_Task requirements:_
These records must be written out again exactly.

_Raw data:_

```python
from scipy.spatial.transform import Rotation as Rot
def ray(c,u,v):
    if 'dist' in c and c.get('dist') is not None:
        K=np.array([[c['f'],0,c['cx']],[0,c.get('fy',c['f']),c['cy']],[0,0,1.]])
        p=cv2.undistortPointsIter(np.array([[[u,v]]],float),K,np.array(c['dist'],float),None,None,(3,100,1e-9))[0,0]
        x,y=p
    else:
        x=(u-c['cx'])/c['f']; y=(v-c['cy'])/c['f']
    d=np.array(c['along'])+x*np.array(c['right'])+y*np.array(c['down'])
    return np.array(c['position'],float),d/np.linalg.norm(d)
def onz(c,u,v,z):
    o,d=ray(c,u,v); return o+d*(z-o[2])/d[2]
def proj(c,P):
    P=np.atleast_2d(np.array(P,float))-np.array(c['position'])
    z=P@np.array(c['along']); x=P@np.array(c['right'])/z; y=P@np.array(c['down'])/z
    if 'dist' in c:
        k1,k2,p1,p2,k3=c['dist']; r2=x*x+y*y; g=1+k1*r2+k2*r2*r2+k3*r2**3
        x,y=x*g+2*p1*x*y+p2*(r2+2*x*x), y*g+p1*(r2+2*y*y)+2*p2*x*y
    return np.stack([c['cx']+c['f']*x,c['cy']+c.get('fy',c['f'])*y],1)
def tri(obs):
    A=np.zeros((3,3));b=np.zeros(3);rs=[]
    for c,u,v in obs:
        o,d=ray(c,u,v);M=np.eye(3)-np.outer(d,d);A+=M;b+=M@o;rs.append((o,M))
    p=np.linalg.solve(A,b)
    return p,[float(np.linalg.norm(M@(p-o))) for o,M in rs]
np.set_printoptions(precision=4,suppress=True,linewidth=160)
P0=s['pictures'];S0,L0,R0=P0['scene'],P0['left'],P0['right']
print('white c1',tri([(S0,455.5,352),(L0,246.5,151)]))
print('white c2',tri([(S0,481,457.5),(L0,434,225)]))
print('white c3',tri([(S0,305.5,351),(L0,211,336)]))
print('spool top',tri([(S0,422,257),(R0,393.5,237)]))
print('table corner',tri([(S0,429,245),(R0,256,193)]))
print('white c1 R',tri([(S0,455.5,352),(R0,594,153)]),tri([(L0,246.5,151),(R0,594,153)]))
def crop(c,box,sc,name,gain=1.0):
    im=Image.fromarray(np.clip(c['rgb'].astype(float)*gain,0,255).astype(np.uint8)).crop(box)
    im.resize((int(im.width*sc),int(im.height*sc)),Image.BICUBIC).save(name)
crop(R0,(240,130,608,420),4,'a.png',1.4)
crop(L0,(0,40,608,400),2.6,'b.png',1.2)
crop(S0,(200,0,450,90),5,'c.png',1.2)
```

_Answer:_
```python
from scipy.spatial.transform import Rotation as Rot
def ray(c,u,v):
    if 'dist' in c and c.get('dist') is not None:
        K=np.array([[c['f'],0,c['cx']],[0,c.get('fy',c['f']),c['cy']],[0,0,1.]])
        p=cv2.undistortPointsIter(np.array([[[u,v]]],float),K,np.array(c['dist'],float),None,None,(3,100,1e-9))[0,0]
        x,y=p
    else:
        x=(u-c['cx'])/c['f']; y=(v-c['cy'])/c['f']
    d=np.array(c['along'])+x*np.array(c['right'])+y*np.array(c['down'])
    return np.array(c['position'],float),d/np.linalg.norm(d)
def onz(c,u,v,z):
    o,d=ray(c,u,v); return o+d*(z-o[2])/d[2]
def proj(c,P):
    P=np.atleast_2d(np.array(P,float))-np.array(c['position'])
    z=P@np.array(c['along']); x=P@np.array(c['right'])/z; y=P@np.array(c['down'])/z
    if 'dist' in c:
        k1,k2,p1,p2,k3=c['dist']; r2=x*x+y*y; g=1+k1*r2+k2*r2*r2+k3*r2**3
        x,y=x*g+2*p1*x*y+p2*(r2+2*x*x), y*g+p1*(r2+2*y*y)+2*p2*x*y
    return np.stack([c['cx']+c['f']*x,c['cy']+c.get('fy',c['f'])*y],1)
def tri(obs):
    A=np.zeros((3,3));b=np.zeros(3);rs=[]
    for c,u,v in obs:
        o,d=ray(c,u,v);M=np.eye(3)-np.outer(d,d);A+=M;b+=M@o;rs.append((o,M))
    p=np.linalg.solve(A,b)
    return p,[float(np.linalg.norm(M@(p-o))) for o,M in rs]
np.set_printoptions(precision=4,suppress=True,linewidth=160)
P0=s['pictures'];S0,L0,R0=P0['scene'],P0['left'],P0['right']
print('white c1',tri([(S0,455.5,352),(L0,246.5,151)]))
print('white c2',tri([(S0,481,457.5),(L0,434,225)]))
print('white c3',tri([(S0,305.5,351),(L0,211,336)]))
print('spool top',tri([(S0,422,257),(R0,393.5,237)]))
print('table corner',tri([(S0,429,245),(R0,256,193)]))
print('white c1 R',tri([(S0,455.5,352),(R0,594,153)]),tri([(L0,246.5,151),(R0,594,153)]))
def crop(c,box,sc,name,gain=1.0):
    im=Image.fromarray(np.clip(c['rgb'].astype(float)*gain,0,255).astype(np.uint8)).crop(box)
    im.resize((int(im.width*sc),int(im.height*sc)),Image.BICUBIC).save(name)
crop(R0,(240,130,608,420),4,'a.png',1.4)
crop(L0,(0,40,608,400),2.6,'b.png',1.2)
crop(S0,(200,0,450,90),5,'c.png',1.2)
```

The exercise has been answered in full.